Migas toddae
- Conservation status: Data Deficit (NZ TCS)

Scientific classification
- Kingdom: Animalia
- Phylum: Arthropoda
- Subphylum: Chelicerata
- Class: Arachnida
- Order: Araneae
- Infraorder: Mygalomorphae
- Family: Migidae
- Genus: Migas
- Species: M. toddae
- Binomial name: Migas toddae Wilton, 1968
- Synonyms: Migas toddi

= Migas toddae =

- Authority: Wilton, 1968
- Conservation status: DD
- Synonyms: Migas toddi

Species of spider

Migas toddae is a species of mygalomorph spider endemic to New Zealand.

==Taxonomy==
This species was described as "Migas toddi" in 1968 by Cecil Wilton from female specimens collected in Otago. The species name was changed to "toddae" in 1983. The holotype is stored in Otago Museum.

==Description==
The female is recorded at 10.1mm in length. The carapace is orange brown. The legs are yellow brown.
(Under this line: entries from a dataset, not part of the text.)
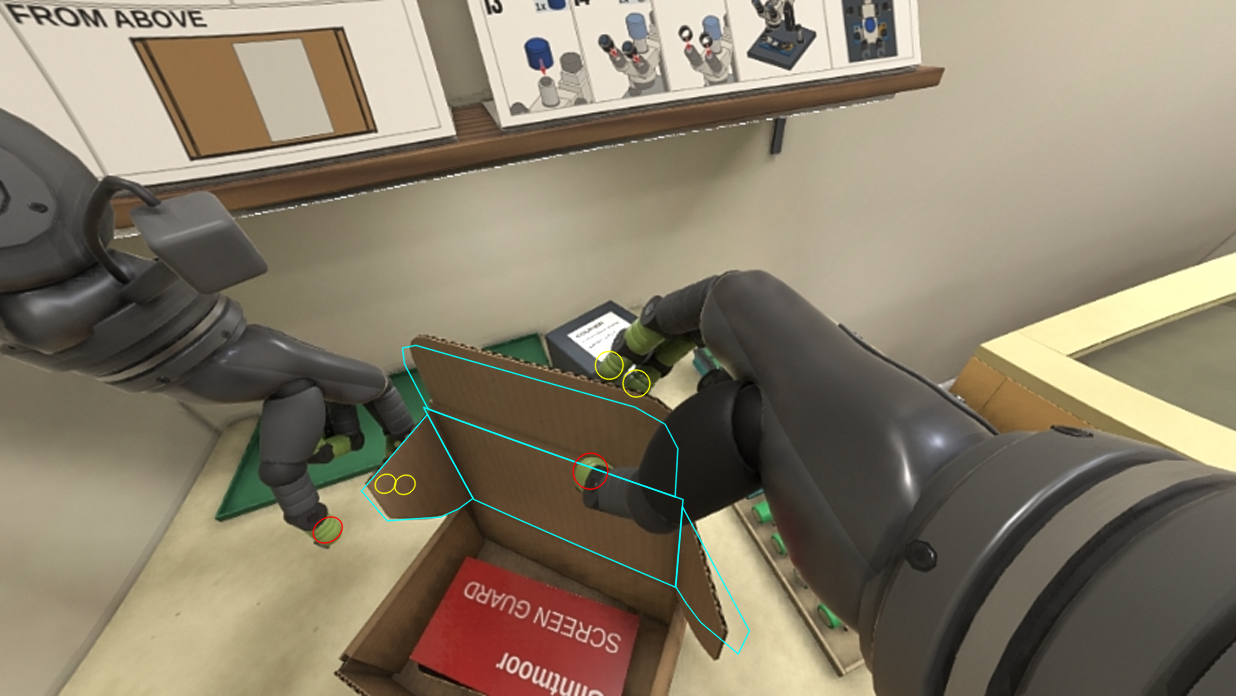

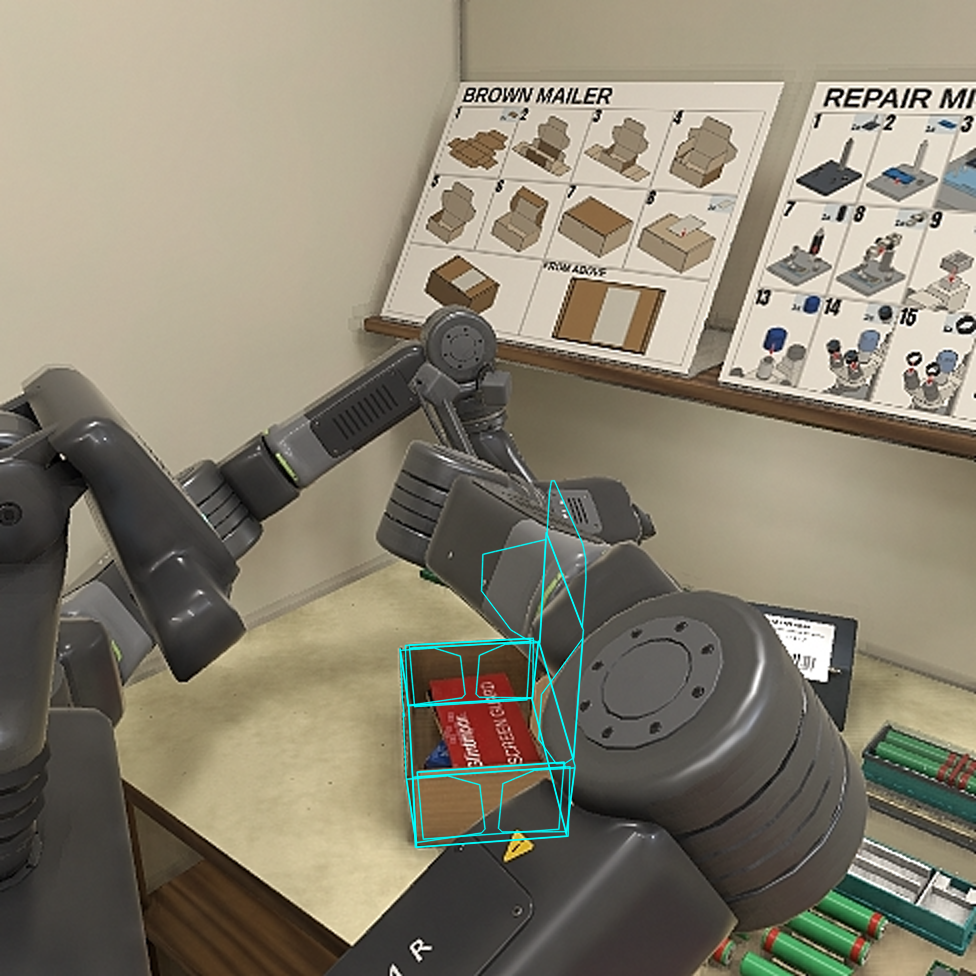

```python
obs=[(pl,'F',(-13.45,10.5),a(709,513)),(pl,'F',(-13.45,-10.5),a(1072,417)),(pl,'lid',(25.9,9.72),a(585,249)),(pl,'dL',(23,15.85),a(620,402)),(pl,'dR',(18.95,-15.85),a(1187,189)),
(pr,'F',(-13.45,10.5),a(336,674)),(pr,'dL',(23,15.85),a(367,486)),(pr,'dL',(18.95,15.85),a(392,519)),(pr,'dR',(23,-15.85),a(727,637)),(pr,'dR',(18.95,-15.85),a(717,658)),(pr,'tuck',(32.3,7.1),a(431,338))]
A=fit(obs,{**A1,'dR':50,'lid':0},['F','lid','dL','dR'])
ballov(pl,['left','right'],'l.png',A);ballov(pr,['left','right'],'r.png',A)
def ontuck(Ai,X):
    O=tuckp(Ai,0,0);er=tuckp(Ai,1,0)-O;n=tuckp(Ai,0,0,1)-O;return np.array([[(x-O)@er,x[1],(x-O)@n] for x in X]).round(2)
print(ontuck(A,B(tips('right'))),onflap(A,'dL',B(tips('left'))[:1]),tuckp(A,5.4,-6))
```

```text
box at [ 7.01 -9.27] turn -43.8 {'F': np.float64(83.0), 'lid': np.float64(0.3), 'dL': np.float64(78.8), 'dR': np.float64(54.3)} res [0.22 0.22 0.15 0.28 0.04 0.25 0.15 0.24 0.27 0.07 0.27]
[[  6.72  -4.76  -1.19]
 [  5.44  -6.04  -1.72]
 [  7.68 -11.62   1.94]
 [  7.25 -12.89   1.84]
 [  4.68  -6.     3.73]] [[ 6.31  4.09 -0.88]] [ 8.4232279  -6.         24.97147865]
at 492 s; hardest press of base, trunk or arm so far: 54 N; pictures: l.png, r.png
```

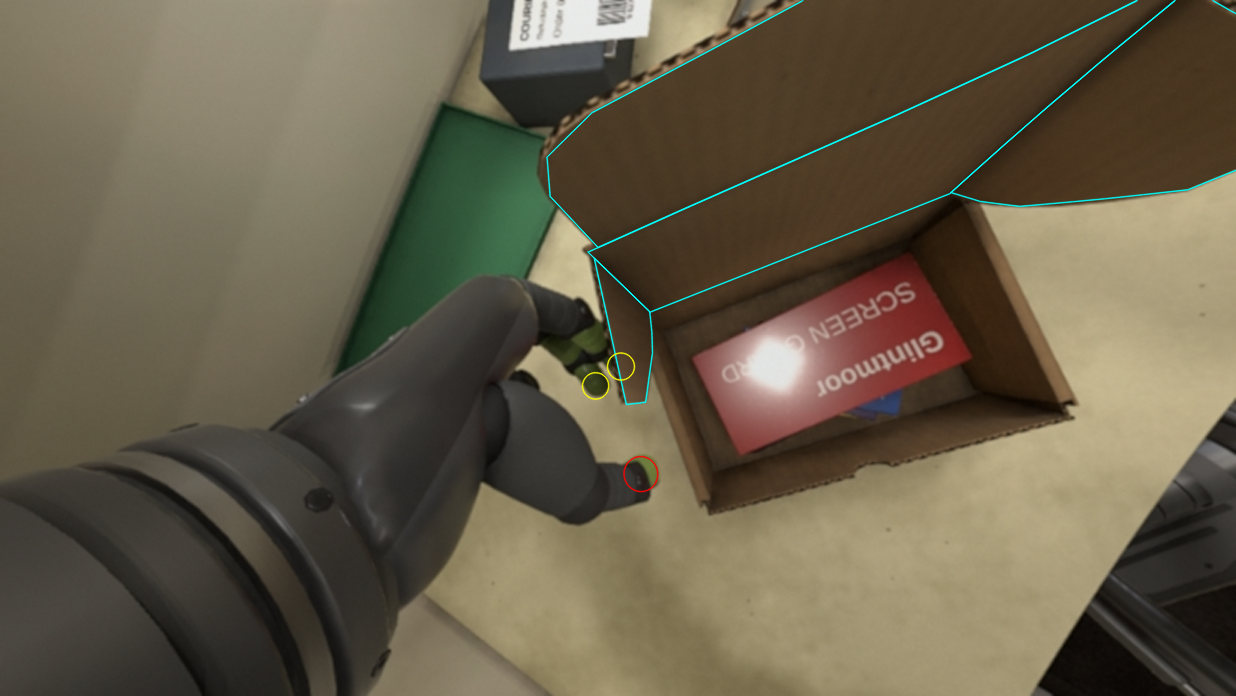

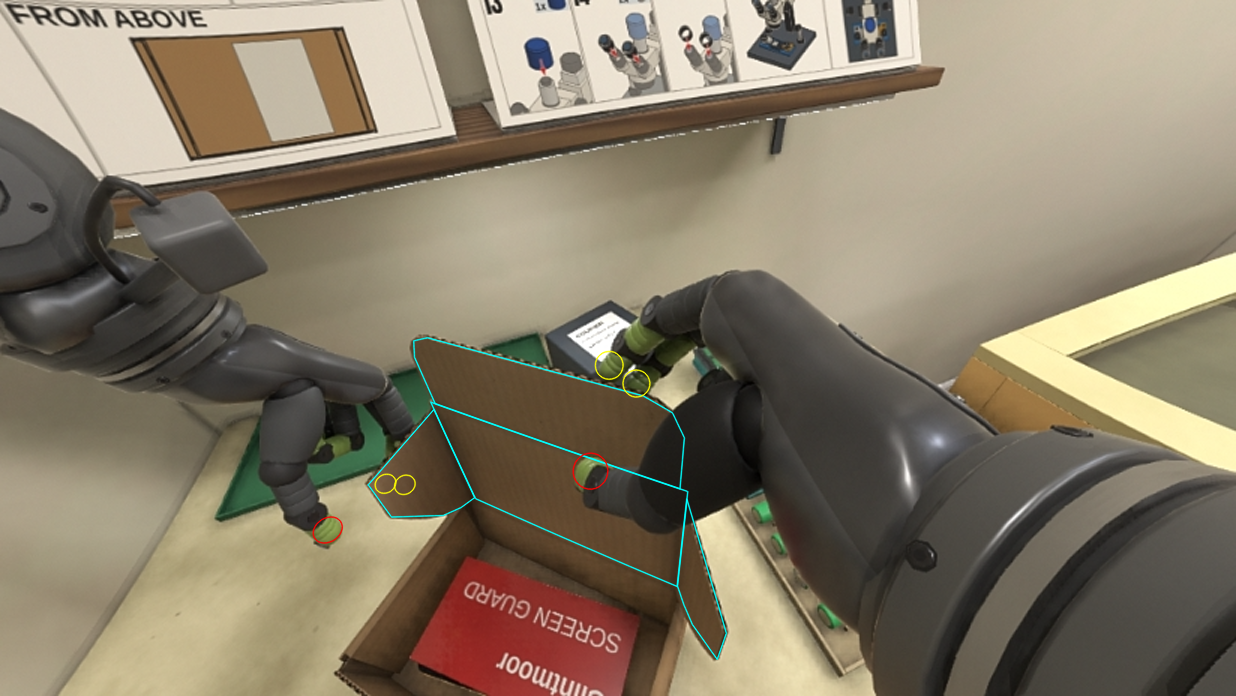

The abdomen is pale brown grey but more purplish dorsally.

==Distribution==
This species is only known from Trotters Gorge in Otago, New Zealand.

==Conservation status==
Under the New Zealand Threat Classification System, this species is listed as "Data Deficient" with the qualifiers of "Data Poor: Size", "Data Poor: Trend" and "One Location".